Orateur
Description
Introduced in 1993 by Merhav and Ziv, the Merhav-Ziv estimator $Q_n$ is an analogue of the well-known Lempel-Ziv estimator, which estimates the Cross Entropy of two unknown probability measures $\mathbb{P}$ and $\mathbb{Q}$. The algorithm takes as an input two strings $y_1^n$ and $x_1^n$ and does the following: it starts by considering the largest word $y_{1}^m$ which appears inside $x_1^n$, then looks at the largest second word $y_{m+1}^{m'}$ which appears inside $x_1^n$ and continues as such until the entire string $y_1^n$ has been parsed into subwords. $Q_n$ is then the number of parsed words created by this procedure.

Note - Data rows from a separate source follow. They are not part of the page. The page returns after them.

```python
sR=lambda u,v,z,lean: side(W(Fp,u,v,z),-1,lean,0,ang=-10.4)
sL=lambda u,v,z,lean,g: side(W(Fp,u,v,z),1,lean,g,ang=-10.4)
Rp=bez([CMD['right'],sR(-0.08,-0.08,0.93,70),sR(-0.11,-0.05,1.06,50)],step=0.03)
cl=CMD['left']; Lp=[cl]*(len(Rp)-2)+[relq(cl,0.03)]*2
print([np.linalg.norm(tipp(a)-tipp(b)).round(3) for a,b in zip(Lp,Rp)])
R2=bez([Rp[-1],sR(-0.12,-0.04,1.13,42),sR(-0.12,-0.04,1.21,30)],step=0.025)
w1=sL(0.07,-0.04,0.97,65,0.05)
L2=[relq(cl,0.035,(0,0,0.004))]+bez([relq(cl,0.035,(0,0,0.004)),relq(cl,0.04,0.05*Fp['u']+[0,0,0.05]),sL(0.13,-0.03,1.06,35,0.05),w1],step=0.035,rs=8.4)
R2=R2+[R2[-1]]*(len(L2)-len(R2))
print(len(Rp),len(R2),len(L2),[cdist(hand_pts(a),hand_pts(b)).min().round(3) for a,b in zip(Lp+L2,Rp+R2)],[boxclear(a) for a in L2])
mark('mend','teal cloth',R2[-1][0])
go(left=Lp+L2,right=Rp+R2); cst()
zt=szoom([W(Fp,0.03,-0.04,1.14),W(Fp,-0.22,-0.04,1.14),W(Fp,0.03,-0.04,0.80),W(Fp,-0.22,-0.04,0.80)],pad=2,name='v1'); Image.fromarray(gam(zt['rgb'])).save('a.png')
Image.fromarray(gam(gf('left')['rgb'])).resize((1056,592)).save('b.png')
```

In their paper, Merhav and Ziv show the $\mathbb{P}\times \mathbb{Q}$ a.s convergence of $n^{-1}\log(n) Q_n$ to the cross entropy of $\mathbb P$ relative to $\mathbb Q$ under the seemingly restrictive assumption that both the probability measures are stationary Markov measures. Surprisingly, no rigorous generalisation of this result, covering more general measures, can be found. I will present the most recent generalisation of the result under fairly general decoupling assumption and talk about the next steps in getting the most general result we can hope for.